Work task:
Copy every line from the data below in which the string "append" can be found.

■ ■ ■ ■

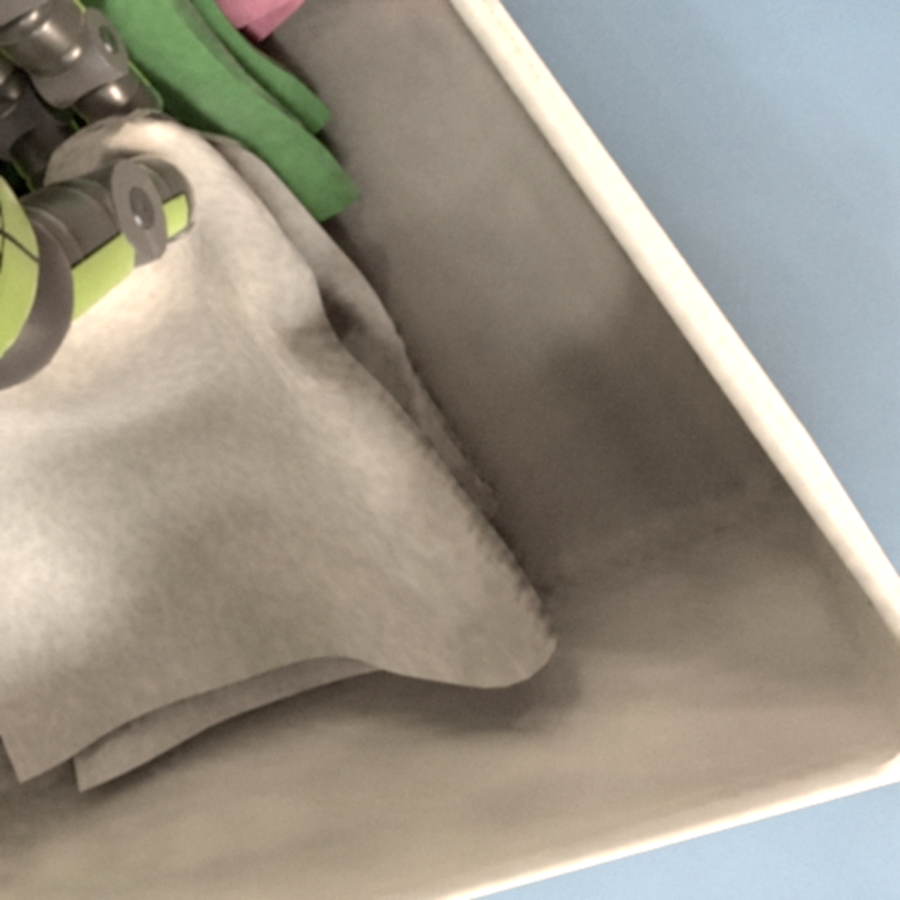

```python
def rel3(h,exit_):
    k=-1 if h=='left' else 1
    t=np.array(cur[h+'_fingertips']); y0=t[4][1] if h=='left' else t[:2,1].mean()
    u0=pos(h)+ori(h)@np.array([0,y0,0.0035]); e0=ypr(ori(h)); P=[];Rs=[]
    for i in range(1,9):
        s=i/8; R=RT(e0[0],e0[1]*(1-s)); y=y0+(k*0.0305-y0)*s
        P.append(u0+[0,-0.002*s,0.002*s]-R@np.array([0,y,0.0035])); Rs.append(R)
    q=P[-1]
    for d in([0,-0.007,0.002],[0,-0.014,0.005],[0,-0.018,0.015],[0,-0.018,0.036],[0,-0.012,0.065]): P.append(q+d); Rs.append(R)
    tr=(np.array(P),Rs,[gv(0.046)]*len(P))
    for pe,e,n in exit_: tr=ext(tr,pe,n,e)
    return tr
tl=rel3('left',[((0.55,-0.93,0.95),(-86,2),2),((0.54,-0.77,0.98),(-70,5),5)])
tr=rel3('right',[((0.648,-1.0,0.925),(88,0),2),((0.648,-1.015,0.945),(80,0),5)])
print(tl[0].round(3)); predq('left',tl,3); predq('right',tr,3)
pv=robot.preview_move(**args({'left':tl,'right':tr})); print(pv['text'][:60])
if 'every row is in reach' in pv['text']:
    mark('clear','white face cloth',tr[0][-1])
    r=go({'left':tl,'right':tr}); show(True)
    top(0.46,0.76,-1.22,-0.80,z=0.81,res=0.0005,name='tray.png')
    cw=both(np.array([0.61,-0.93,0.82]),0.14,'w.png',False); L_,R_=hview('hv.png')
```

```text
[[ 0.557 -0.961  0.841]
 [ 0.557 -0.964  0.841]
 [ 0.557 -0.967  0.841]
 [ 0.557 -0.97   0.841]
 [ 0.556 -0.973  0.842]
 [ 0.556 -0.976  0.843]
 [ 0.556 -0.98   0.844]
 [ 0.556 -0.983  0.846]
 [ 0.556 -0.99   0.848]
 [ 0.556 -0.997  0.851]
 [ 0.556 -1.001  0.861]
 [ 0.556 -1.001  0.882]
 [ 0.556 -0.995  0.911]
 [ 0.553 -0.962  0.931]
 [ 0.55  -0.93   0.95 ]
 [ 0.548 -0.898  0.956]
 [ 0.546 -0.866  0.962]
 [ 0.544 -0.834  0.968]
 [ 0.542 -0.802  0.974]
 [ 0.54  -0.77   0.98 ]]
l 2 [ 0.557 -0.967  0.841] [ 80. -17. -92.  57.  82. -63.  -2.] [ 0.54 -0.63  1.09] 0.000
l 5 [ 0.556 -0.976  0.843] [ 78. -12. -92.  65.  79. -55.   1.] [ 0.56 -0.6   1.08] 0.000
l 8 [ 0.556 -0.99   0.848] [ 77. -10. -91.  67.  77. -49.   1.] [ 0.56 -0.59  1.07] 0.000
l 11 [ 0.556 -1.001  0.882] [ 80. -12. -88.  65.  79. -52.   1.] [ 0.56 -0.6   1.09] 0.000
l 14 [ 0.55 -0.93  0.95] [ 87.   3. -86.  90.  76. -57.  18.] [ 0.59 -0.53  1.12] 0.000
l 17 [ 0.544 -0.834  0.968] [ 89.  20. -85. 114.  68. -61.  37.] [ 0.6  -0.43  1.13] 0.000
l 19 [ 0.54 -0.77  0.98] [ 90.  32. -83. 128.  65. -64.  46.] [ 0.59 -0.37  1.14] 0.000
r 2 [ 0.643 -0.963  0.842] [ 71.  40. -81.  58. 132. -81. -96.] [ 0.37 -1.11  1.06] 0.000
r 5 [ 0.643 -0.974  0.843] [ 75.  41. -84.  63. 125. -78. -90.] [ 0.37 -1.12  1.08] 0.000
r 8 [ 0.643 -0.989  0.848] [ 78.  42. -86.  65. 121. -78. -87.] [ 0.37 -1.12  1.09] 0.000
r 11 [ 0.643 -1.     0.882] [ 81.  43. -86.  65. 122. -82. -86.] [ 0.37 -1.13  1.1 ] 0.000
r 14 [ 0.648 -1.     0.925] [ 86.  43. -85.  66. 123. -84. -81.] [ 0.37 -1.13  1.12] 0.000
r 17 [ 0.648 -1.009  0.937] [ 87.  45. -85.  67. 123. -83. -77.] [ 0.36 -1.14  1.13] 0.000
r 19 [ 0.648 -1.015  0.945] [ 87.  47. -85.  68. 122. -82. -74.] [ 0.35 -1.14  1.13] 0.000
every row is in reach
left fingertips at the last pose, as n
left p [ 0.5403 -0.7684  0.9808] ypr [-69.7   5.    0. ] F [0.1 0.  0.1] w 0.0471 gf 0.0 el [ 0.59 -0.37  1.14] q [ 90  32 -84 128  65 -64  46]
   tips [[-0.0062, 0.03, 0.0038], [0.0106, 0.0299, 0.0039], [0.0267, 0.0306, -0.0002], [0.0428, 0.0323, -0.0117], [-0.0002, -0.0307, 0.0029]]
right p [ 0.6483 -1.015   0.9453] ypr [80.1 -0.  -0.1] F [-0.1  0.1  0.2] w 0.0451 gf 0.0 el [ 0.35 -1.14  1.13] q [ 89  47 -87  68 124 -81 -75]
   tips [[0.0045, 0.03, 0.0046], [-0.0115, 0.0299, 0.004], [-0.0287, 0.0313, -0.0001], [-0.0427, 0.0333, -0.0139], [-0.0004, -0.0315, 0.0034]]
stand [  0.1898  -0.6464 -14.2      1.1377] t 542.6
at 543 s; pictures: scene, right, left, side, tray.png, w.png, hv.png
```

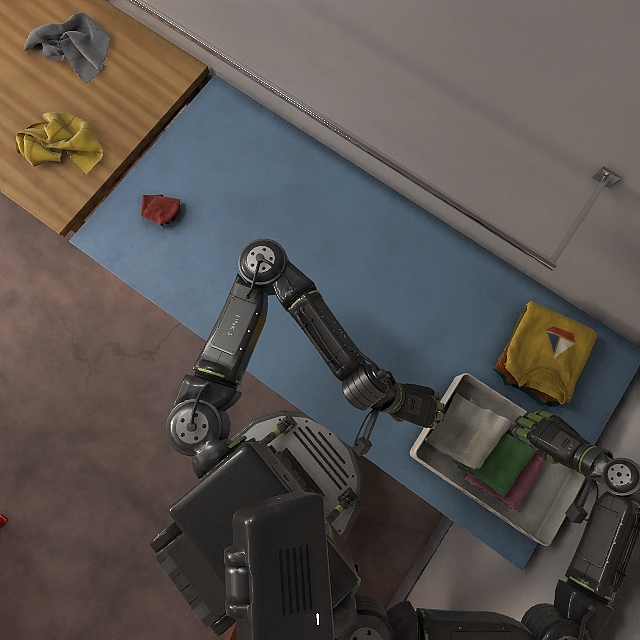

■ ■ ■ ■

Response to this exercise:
        P.append(u0+[0,-0.002*s,0.002*s]-R@np.array([0,y,0.0035])); Rs.append(R)
    for d in([0,-0.007,0.002],[0,-0.014,0.005],[0,-0.018,0.015],[0,-0.018,0.036],[0,-0.012,0.065]): P.append(q+d); Rs.append(R)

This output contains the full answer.